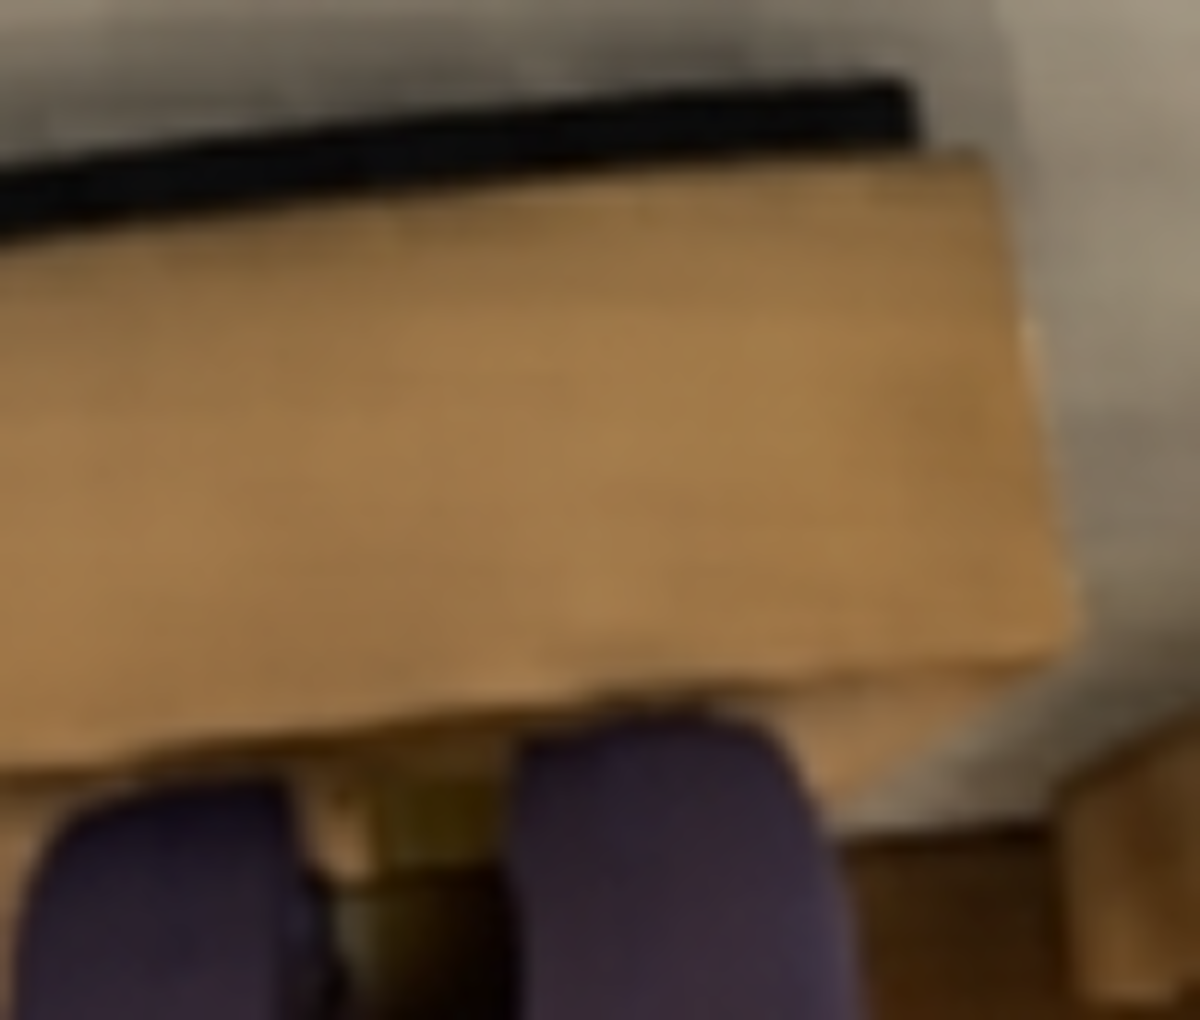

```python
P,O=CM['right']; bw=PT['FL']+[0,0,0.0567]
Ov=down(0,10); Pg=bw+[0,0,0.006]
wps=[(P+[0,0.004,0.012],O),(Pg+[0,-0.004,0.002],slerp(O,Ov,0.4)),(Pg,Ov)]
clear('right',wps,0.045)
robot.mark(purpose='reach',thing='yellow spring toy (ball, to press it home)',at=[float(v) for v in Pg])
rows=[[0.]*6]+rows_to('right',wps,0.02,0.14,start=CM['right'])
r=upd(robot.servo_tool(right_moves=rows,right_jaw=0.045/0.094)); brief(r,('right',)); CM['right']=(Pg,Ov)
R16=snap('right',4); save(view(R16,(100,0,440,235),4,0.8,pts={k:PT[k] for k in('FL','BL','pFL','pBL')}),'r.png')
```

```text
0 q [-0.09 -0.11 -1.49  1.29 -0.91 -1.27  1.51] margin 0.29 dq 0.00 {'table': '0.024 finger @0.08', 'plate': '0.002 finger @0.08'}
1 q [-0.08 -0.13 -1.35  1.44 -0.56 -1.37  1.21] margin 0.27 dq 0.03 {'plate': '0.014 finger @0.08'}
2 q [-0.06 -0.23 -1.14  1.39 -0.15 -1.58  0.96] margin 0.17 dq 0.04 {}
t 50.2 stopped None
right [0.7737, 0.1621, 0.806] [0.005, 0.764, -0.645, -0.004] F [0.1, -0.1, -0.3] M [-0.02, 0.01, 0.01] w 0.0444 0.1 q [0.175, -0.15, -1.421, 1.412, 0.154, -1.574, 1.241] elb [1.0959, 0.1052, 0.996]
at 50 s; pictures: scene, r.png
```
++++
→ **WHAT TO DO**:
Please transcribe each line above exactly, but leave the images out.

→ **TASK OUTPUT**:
```python
P,O=CM['right']; bw=PT['FL']+[0,0,0.0567]
Ov=down(0,10); Pg=bw+[0,0,0.006]
wps=[(P+[0,0.004,0.012],O),(Pg+[0,-0.004,0.002],slerp(O,Ov,0.4)),(Pg,Ov)]
clear('right',wps,0.045)
robot.mark(purpose='reach',thing='yellow spring toy (ball, to press it home)',at=[float(v) for v in Pg])
rows=[[0.]*6]+rows_to('right',wps,0.02,0.14,start=CM['right'])
r=upd(robot.servo_tool(right_moves=rows,right_jaw=0.045/0.094)); brief(r,('right',)); CM['right']=(Pg,Ov)
R16=snap('right',4); save(view(R16,(100,0,440,235),4,0.8,pts={k:PT[k] for k in('FL','BL','pFL','pBL')}),'r.png')
```

```text
0 q [-0.09 -0.11 -1.49  1.29 -0.91 -1.27  1.51] margin 0.29 dq 0.00 {'table': '0.024 finger @0.08', 'plate': '0.002 finger @0.08'}
1 q [-0.08 -0.13 -1.35  1.44 -0.56 -1.37  1.21] margin 0.27 dq 0.03 {'plate': '0.014 finger @0.08'}
2 q [-0.06 -0.23 -1.14  1.39 -0.15 -1.58  0.96] margin 0.17 dq 0.04 {}
t 50.2 stopped None
right [0.7737, 0.1621, 0.806] [0.005, 0.764, -0.645, -0.004] F [0.1, -0.1, -0.3] M [-0.02, 0.01, 0.01] w 0.0444 0.1 q [0.175, -0.15, -1.421, 1.412, 0.154, -1.574, 1.241] elb [1.0959, 0.1052, 0.996]
at 50 s; pictures: scene, r.png
```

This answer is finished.